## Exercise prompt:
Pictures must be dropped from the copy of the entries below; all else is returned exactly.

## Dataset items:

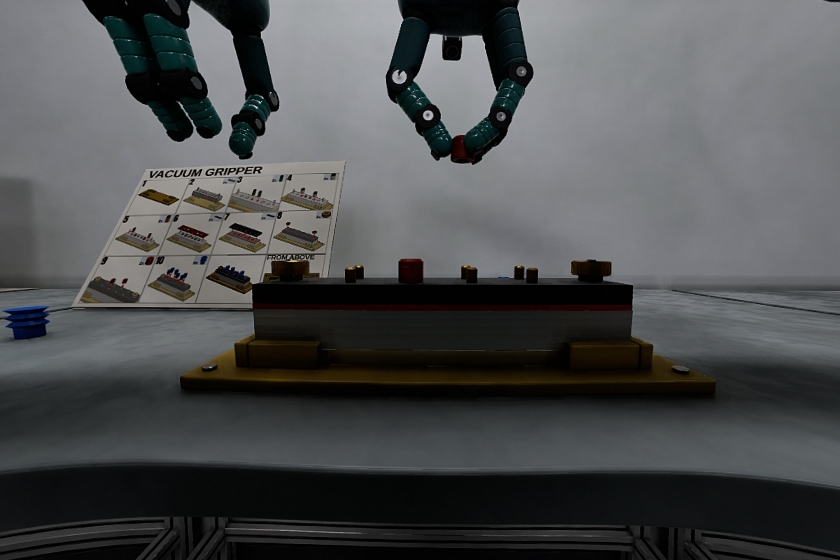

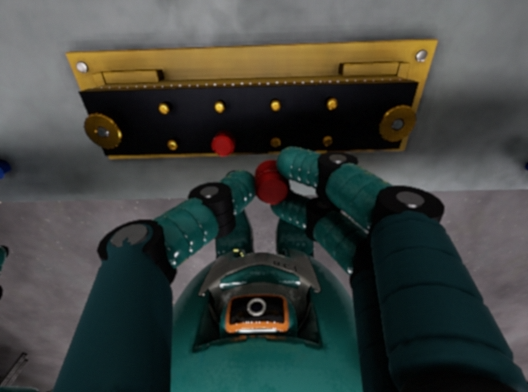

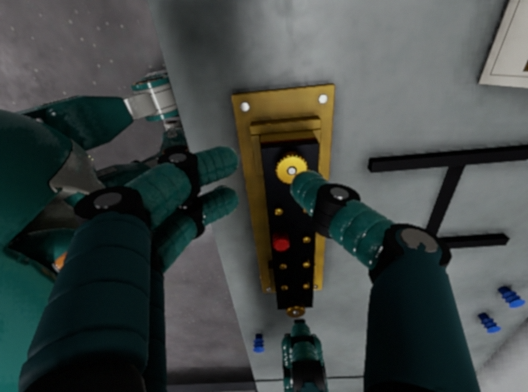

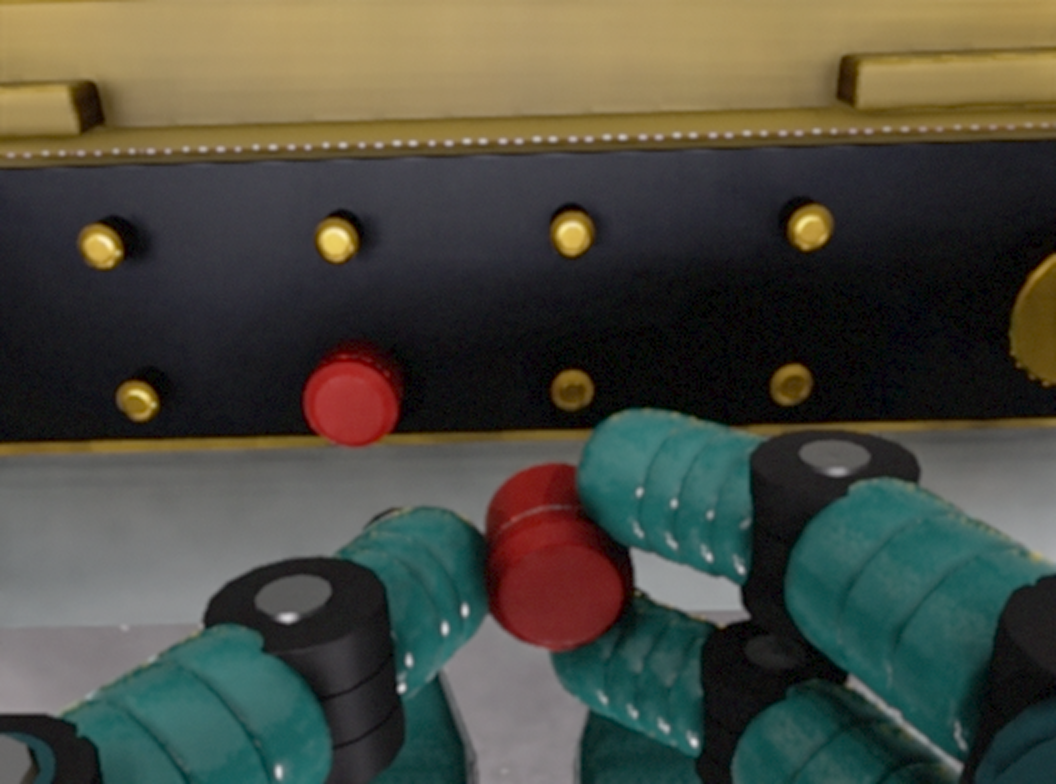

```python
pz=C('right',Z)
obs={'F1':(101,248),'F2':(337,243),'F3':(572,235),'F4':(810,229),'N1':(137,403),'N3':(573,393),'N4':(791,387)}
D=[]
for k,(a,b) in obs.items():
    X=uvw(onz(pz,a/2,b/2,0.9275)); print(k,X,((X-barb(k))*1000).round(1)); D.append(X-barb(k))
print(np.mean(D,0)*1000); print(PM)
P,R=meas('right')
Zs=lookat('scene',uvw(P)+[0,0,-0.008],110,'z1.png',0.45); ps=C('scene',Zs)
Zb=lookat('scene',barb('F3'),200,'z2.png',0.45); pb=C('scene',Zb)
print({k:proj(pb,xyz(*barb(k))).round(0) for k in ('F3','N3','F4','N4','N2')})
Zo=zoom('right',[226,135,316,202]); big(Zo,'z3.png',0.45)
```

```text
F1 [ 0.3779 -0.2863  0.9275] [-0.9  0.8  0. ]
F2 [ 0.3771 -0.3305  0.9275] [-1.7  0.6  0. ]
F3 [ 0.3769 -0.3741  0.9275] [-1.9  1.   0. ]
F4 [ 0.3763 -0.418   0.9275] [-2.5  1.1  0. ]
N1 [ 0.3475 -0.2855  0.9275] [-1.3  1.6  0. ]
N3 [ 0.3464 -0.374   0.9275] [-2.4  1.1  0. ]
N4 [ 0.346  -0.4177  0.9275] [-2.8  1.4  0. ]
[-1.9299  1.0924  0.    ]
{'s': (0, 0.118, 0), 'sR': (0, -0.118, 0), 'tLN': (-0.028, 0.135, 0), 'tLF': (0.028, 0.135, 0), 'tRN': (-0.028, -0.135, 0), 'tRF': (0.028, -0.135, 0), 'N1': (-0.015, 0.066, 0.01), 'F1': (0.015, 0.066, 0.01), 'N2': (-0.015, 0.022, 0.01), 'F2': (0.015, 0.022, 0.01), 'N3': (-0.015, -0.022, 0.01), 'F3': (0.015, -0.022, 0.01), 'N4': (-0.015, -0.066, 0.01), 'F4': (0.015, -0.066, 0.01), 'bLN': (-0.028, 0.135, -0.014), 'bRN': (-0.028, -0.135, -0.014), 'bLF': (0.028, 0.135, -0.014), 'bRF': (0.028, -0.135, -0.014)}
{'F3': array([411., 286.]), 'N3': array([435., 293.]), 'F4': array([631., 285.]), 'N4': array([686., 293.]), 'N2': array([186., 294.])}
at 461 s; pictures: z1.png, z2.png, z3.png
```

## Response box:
```python
pz=C('right',Z)
obs={'F1':(101,248),'F2':(337,243),'F3':(572,235),'F4':(810,229),'N1':(137,403),'N3':(573,393),'N4':(791,387)}
D=[]
for k,(a,b) in obs.items():
    X=uvw(onz(pz,a/2,b/2,0.9275)); print(k,X,((X-barb(k))*1000).round(1)); D.append(X-barb(k))
print(np.mean(D,0)*1000); print(PM)
P,R=meas('right')
Zs=lookat('scene',uvw(P)+[0,0,-0.008],110,'z1.png',0.45); ps=C('scene',Zs)
Zb=lookat('scene',barb('F3'),200,'z2.png',0.45); pb=C('scene',Zb)
print({k:proj(pb,xyz(*barb(k))).round(0) for k in ('F3','N3','F4','N4','N2')})
Zo=zoom('right',[226,135,316,202]); big(Zo,'z3.png',0.45)
```

```text
F1 [ 0.3779 -0.2863  0.9275] [-0.9  0.8  0. ]
F2 [ 0.3771 -0.3305  0.9275] [-1.7  0.6  0. ]
F3 [ 0.3769 -0.3741  0.9275] [-1.9  1.   0. ]
F4 [ 0.3763 -0.418   0.9275] [-2.5  1.1  0. ]
N1 [ 0.3475 -0.2855  0.9275] [-1.3  1.6  0. ]
N3 [ 0.3464 -0.374   0.9275] [-2.4  1.1  0. ]
N4 [ 0.346  -0.4177  0.9275] [-2.8  1.4  0. ]
[-1.9299  1.0924  0.    ]
{'s': (0, 0.118, 0), 'sR': (0, -0.118, 0), 'tLN': (-0.028, 0.135, 0), 'tLF': (0.028, 0.135, 0), 'tRN': (-0.028, -0.135, 0), 'tRF': (0.028, -0.135, 0), 'N1': (-0.015, 0.066, 0.01), 'F1': (0.015, 0.066, 0.01), 'N2': (-0.015, 0.022, 0.01), 'F2': (0.015, 0.022, 0.01), 'N3': (-0.015, -0.022, 0.01), 'F3': (0.015, -0.022, 0.01), 'N4': (-0.015, -0.066, 0.01), 'F4': (0.015, -0.066, 0.01), 'bLN': (-0.028, 0.135, -0.014), 'bRN': (-0.028, -0.135, -0.014), 'bLF': (0.028, 0.135, -0.014), 'bRF': (0.028, -0.135, -0.014)}
{'F3': array([411., 286.]), 'N3': array([435., 293.]), 'F4': array([631., 285.]), 'N4': array([686., 293.]), 'N2': array([186., 294.])}
at 461 s; pictures: z1.png, z2.png, z3.png
```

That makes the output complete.